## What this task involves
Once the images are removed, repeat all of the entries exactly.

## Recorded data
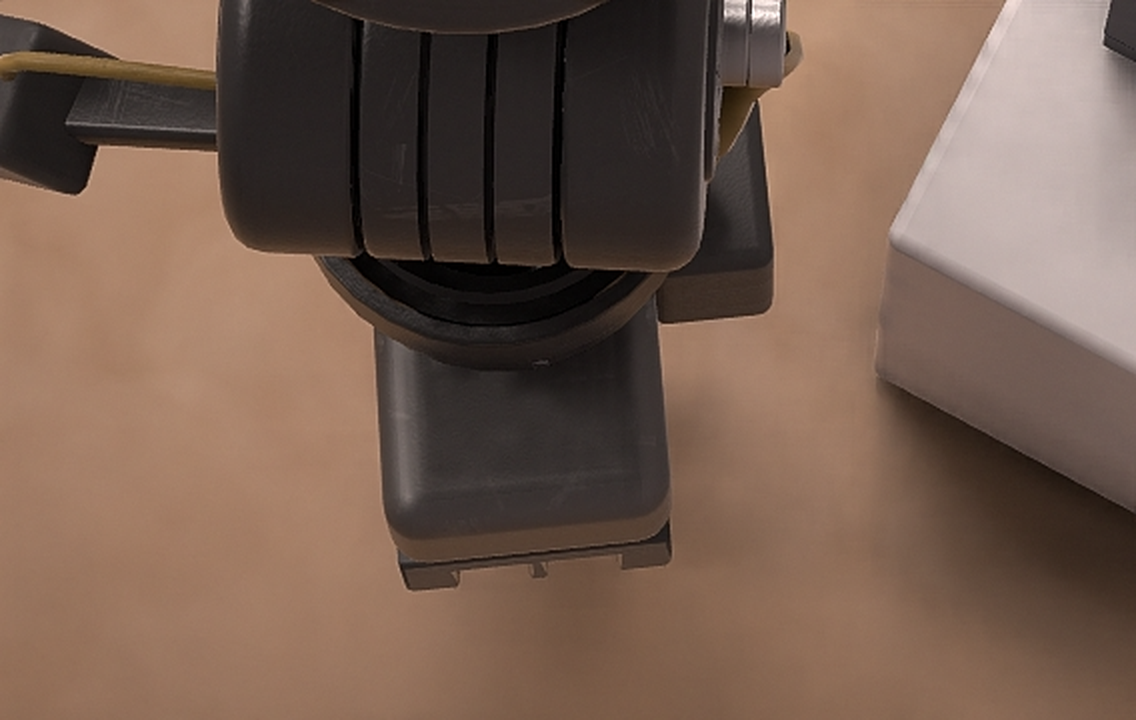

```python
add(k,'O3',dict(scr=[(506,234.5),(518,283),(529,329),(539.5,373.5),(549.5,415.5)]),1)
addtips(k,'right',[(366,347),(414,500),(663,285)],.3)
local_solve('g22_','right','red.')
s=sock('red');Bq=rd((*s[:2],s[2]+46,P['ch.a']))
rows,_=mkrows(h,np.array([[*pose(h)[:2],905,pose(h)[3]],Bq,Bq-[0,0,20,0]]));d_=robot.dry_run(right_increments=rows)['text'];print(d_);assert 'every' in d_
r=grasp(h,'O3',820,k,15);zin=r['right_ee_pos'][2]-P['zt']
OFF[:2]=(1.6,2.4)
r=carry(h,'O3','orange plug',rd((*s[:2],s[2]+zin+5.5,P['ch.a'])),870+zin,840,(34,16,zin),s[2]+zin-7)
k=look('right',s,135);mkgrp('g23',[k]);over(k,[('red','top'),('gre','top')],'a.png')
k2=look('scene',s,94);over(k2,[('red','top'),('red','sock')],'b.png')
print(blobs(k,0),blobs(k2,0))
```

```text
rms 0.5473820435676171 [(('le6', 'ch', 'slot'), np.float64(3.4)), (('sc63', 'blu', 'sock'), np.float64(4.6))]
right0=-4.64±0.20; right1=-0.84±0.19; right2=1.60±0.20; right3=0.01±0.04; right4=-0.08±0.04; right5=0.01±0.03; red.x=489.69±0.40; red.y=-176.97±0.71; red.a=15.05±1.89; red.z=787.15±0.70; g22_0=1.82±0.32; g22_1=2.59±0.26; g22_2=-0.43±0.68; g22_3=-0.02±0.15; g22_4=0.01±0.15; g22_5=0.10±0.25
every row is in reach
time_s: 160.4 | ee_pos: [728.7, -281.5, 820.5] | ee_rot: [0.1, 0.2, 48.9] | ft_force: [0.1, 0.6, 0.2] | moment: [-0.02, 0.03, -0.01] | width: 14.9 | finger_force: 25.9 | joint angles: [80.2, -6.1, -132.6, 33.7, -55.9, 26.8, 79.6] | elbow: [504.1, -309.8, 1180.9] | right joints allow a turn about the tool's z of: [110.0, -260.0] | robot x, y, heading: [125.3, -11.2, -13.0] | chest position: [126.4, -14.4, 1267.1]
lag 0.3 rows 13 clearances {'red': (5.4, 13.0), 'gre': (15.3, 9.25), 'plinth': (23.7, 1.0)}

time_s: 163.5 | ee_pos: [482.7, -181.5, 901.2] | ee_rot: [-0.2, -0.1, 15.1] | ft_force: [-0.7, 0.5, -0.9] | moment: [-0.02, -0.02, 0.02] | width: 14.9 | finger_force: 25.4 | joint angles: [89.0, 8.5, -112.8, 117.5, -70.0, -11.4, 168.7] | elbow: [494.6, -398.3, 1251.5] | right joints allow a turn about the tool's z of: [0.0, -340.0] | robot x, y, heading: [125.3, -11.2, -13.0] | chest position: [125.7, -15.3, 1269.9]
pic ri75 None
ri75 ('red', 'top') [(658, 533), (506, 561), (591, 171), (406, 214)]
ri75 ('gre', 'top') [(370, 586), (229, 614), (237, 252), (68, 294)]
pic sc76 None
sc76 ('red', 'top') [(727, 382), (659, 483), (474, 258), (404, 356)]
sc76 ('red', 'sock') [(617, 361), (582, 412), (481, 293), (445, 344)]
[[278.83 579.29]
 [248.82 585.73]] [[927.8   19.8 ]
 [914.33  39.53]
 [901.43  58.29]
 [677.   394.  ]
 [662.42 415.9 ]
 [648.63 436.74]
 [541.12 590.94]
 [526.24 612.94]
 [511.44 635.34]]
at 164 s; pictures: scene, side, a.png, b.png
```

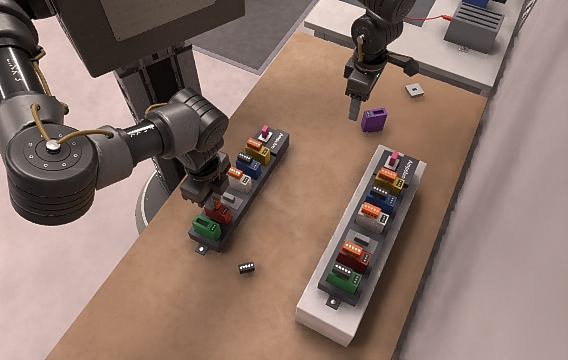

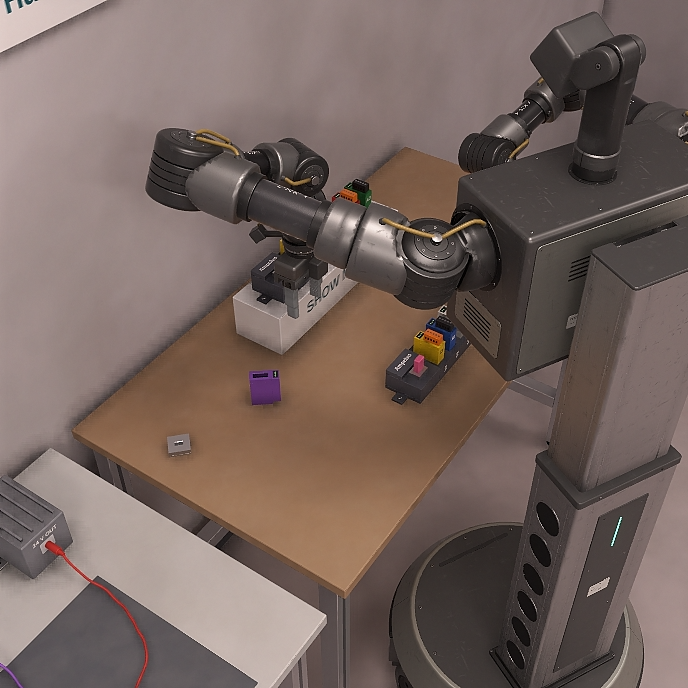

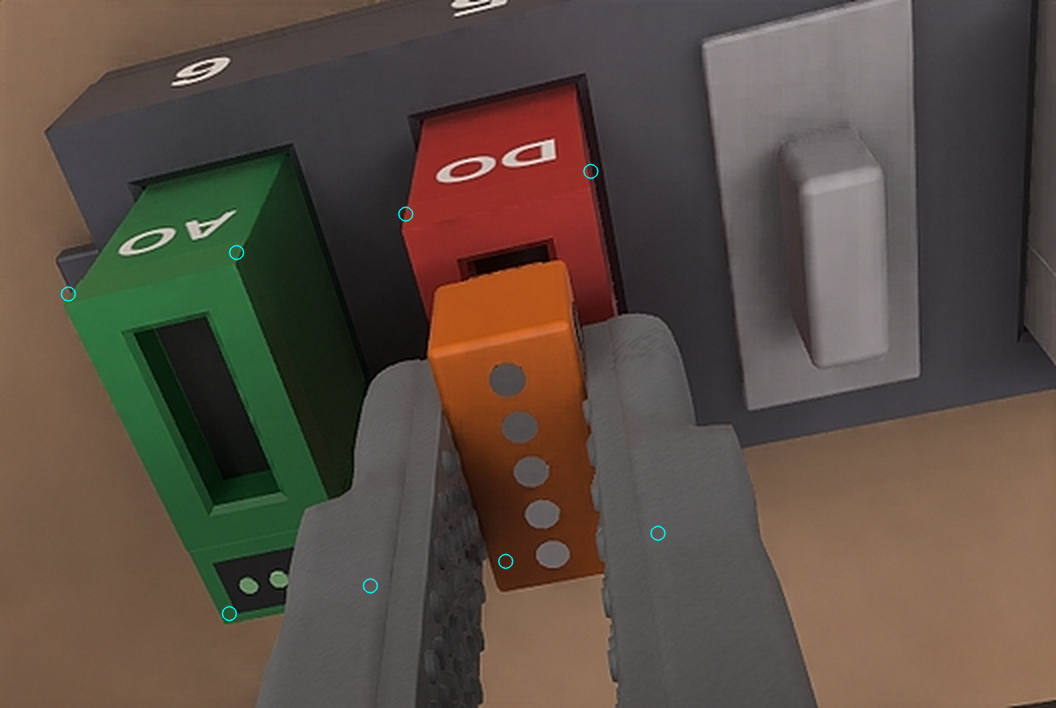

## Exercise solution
```python
add(k,'O3',dict(scr=[(506,234.5),(518,283),(529,329),(539.5,373.5),(549.5,415.5)]),1)
addtips(k,'right',[(366,347),(414,500),(663,285)],.3)
local_solve('g22_','right','red.')
s=sock('red');Bq=rd((*s[:2],s[2]+46,P['ch.a']))
rows,_=mkrows(h,np.array([[*pose(h)[:2],905,pose(h)[3]],Bq,Bq-[0,0,20,0]]));d_=robot.dry_run(right_increments=rows)['text'];print(d_);assert 'every' in d_
r=grasp(h,'O3',820,k,15);zin=r['right_ee_pos'][2]-P['zt']
OFF[:2]=(1.6,2.4)
r=carry(h,'O3','orange plug',rd((*s[:2],s[2]+zin+5.5,P['ch.a'])),870+zin,840,(34,16,zin),s[2]+zin-7)
k=look('right',s,135);mkgrp('g23',[k]);over(k,[('red','top'),('gre','top')],'a.png')
k2=look('scene',s,94);over(k2,[('red','top'),('red','sock')],'b.png')
print(blobs(k,0),blobs(k2,0))
```

```text
rms 0.5473820435676171 [(('le6', 'ch', 'slot'), np.float64(3.4)), (('sc63', 'blu', 'sock'), np.float64(4.6))]
right0=-4.64±0.20; right1=-0.84±0.19; right2=1.60±0.20; right3=0.01±0.04; right4=-0.08±0.04; right5=0.01±0.03; red.x=489.69±0.40; red.y=-176.97±0.71; red.a=15.05±1.89; red.z=787.15±0.70; g22_0=1.82±0.32; g22_1=2.59±0.26; g22_2=-0.43±0.68; g22_3=-0.02±0.15; g22_4=0.01±0.15; g22_5=0.10±0.25
every row is in reach
time_s: 160.4 | ee_pos: [728.7, -281.5, 820.5] | ee_rot: [0.1, 0.2, 48.9] | ft_force: [0.1, 0.6, 0.2] | moment: [-0.02, 0.03, -0.01] | width: 14.9 | finger_force: 25.9 | joint angles: [80.2, -6.1, -132.6, 33.7, -55.9, 26.8, 79.6] | elbow: [504.1, -309.8, 1180.9] | right joints allow a turn about the tool's z of: [110.0, -260.0] | robot x, y, heading: [125.3, -11.2, -13.0] | chest position: [126.4, -14.4, 1267.1]
lag 0.3 rows 13 clearances {'red': (5.4, 13.0), 'gre': (15.3, 9.25), 'plinth': (23.7, 1.0)}

time_s: 163.5 | ee_pos: [482.7, -181.5, 901.2] | ee_rot: [-0.2, -0.1, 15.1] | ft_force: [-0.7, 0.5, -0.9] | moment: [-0.02, -0.02, 0.02] | width: 14.9 | finger_force: 25.4 | joint angles: [89.0, 8.5, -112.8, 117.5, -70.0, -11.4, 168.7] | elbow: [494.6, -398.3, 1251.5] | right joints allow a turn about the tool's z of: [0.0, -340.0] | robot x, y, heading: [125.3, -11.2, -13.0] | chest position: [125.7, -15.3, 1269.9]
pic ri75 None
ri75 ('red', 'top') [(658, 533), (506, 561), (591, 171), (406, 214)]
ri75 ('gre', 'top') [(370, 586), (229, 614), (237, 252), (68, 294)]
pic sc76 None
sc76 ('red', 'top') [(727, 382), (659, 483), (474, 258), (404, 356)]
sc76 ('red', 'sock') [(617, 361), (582, 412), (481, 293), (445, 344)]
[[278.83 579.29]
 [248.82 585.73]] [[927.8   19.8 ]
 [914.33  39.53]
 [901.43  58.29]
 [677.   394.  ]
 [662.42 415.9 ]
 [648.63 436.74]
 [541.12 590.94]
 [526.24 612.94]
 [511.44 635.34]]
at 164 s; pictures: scene, side, a.png, b.png
```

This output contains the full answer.